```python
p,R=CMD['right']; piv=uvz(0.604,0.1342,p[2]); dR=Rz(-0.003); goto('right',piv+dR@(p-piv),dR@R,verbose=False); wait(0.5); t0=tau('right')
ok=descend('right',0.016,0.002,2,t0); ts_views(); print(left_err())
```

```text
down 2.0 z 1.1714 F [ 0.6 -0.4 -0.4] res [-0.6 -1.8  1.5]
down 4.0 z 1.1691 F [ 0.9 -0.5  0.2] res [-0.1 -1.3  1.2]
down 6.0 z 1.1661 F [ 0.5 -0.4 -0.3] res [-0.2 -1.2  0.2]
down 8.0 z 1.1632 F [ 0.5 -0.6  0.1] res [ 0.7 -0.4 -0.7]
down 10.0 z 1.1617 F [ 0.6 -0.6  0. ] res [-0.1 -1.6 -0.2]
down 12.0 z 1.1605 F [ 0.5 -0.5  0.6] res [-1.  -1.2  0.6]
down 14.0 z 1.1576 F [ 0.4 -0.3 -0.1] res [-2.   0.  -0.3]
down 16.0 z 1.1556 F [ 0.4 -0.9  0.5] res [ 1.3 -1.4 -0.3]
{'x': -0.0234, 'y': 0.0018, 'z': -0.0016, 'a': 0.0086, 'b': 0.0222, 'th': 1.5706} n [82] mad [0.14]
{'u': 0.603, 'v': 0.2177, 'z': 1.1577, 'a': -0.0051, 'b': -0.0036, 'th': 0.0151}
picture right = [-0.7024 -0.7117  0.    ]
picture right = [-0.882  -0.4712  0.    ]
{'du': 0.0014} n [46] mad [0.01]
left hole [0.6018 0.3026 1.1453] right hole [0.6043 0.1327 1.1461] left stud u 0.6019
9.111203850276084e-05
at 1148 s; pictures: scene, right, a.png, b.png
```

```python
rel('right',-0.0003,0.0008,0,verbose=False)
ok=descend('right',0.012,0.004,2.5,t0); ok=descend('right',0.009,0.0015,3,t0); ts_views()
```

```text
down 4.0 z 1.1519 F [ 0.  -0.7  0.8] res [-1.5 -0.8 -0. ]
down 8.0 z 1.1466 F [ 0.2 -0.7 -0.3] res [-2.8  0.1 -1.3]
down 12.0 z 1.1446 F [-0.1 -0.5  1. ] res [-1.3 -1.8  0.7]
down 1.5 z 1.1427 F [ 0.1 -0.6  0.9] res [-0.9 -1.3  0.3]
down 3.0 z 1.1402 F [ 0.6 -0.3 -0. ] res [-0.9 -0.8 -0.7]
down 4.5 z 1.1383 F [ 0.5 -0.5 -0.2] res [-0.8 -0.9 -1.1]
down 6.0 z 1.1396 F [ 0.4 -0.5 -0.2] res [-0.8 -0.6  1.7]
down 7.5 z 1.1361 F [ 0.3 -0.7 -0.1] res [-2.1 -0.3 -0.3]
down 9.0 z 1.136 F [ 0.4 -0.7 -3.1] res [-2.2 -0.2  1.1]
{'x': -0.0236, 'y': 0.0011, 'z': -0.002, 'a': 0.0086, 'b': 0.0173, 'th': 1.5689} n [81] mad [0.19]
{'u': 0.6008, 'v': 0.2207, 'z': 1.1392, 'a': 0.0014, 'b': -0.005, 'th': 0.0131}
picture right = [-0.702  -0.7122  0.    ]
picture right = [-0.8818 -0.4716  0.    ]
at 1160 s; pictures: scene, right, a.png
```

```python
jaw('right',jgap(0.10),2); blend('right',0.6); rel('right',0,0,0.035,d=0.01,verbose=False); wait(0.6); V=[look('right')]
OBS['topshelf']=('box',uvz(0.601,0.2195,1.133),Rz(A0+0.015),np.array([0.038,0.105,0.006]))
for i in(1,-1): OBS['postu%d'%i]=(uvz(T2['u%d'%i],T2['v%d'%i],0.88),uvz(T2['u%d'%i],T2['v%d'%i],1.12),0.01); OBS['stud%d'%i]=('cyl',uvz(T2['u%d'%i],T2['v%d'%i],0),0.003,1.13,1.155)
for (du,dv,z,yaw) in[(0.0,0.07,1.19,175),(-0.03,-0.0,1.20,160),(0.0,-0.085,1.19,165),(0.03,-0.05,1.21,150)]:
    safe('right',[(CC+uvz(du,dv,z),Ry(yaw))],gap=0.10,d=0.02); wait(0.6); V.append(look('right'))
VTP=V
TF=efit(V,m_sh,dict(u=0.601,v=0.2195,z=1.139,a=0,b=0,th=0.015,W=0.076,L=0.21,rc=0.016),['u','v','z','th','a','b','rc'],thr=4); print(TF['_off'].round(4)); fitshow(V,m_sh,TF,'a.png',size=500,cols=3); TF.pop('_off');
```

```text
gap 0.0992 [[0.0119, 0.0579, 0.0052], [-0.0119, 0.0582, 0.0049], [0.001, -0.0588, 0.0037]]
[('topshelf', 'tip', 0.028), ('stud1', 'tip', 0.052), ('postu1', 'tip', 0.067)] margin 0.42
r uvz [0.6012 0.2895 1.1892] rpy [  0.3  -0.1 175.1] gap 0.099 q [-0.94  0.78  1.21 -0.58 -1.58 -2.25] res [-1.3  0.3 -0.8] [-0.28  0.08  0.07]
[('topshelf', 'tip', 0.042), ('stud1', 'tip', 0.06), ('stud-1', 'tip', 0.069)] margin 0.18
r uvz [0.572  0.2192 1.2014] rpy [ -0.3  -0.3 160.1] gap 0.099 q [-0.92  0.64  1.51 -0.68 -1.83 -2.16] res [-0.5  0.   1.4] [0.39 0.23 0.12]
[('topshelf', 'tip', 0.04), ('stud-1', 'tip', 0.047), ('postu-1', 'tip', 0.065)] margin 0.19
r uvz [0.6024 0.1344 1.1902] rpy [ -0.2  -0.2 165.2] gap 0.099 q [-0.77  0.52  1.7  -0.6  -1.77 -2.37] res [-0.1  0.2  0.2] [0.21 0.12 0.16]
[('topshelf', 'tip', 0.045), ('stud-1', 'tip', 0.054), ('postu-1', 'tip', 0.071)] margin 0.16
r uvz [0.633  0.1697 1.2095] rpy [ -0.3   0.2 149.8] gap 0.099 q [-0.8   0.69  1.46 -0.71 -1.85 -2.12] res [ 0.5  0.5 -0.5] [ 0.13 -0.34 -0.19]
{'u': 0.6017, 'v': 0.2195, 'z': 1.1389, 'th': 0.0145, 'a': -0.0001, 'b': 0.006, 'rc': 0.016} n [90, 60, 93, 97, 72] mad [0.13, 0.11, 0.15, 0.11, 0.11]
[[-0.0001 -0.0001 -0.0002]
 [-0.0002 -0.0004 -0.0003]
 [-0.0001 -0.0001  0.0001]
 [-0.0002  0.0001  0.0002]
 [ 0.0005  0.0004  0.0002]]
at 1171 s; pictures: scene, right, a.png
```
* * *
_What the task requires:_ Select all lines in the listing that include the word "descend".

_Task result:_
ok=descend('right',0.016,0.002,2,t0); ts_views(); print(left_err())
ok=descend('right',0.012,0.004,2.5,t0); ok=descend('right',0.009,0.0015,3,t0); ts_views()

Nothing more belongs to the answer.